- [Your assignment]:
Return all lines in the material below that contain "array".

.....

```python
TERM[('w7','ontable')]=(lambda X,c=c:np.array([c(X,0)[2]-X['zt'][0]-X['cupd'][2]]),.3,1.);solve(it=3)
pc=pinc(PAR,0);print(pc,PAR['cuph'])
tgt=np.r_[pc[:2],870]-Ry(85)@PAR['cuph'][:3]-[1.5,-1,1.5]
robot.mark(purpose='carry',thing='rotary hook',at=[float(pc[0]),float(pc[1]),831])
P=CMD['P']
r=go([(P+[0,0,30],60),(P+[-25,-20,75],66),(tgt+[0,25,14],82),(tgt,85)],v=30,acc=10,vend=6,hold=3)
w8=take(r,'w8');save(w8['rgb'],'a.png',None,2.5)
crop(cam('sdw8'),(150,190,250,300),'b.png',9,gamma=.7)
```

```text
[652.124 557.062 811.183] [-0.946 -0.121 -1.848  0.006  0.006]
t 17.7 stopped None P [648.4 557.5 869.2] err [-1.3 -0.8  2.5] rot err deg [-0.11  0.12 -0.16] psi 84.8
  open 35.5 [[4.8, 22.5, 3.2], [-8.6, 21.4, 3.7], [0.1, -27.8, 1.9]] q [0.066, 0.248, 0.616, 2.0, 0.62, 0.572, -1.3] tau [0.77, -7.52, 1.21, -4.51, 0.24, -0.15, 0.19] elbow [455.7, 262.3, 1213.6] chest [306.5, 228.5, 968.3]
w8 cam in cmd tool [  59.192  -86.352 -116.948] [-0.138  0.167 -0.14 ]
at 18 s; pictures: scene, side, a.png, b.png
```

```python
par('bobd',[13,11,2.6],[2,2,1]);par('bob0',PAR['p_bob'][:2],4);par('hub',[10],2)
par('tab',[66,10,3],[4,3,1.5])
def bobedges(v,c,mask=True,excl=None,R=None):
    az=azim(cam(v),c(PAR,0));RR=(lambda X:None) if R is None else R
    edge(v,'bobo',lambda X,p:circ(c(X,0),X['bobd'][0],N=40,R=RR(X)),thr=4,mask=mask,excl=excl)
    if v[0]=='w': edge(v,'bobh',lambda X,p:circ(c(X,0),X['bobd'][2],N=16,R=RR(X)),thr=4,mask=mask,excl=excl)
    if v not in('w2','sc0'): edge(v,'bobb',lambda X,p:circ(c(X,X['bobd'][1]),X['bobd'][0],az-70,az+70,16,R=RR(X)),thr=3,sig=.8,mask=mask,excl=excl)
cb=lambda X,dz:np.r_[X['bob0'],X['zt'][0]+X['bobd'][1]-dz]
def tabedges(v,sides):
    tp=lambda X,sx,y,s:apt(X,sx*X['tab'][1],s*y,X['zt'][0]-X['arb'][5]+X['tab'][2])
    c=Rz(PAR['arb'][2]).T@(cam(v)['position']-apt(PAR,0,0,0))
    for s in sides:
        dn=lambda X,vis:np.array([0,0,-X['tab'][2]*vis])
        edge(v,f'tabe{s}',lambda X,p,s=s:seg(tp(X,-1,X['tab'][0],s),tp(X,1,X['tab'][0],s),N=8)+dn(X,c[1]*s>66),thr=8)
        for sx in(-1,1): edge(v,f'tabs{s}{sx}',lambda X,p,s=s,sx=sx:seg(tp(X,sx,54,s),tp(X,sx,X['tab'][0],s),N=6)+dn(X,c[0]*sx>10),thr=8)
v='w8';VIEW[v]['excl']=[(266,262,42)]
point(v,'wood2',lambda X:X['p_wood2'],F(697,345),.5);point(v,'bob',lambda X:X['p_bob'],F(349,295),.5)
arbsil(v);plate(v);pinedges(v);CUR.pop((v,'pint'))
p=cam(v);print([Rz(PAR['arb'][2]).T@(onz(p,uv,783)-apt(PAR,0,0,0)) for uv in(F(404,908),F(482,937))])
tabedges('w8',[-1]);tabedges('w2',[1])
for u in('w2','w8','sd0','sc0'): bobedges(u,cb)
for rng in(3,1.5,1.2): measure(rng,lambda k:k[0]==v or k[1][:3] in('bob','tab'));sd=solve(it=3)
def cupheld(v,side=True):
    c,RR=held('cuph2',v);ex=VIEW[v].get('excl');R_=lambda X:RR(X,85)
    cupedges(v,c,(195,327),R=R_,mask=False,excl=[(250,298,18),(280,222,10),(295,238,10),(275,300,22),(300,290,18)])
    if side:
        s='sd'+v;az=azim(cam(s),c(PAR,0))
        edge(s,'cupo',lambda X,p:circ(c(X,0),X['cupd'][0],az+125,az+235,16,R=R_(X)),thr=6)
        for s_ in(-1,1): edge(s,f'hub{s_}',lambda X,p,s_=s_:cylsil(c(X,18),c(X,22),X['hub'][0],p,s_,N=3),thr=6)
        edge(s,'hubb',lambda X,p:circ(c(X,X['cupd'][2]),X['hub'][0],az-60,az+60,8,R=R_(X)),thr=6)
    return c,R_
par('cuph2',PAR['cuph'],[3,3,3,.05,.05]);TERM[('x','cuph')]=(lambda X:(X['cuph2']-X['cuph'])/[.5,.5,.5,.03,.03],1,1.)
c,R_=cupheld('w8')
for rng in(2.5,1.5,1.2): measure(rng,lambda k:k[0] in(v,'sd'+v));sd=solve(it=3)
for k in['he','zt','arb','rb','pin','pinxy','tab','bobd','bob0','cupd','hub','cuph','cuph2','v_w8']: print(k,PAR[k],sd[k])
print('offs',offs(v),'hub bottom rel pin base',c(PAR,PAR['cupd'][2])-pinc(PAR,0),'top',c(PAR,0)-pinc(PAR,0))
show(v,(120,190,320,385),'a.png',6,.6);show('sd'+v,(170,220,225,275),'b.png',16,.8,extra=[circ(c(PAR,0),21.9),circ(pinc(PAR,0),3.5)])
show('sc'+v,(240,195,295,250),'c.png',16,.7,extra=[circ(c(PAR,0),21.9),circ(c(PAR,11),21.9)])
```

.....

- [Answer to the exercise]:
TERM[('w7','ontable')]=(lambda X,c=c:np.array([c(X,0)[2]-X['zt'][0]-X['cupd'][2]]),.3,1.);solve(it=3)
        dn=lambda X,vis:np.array([0,0,-X['tab'][2]*vis])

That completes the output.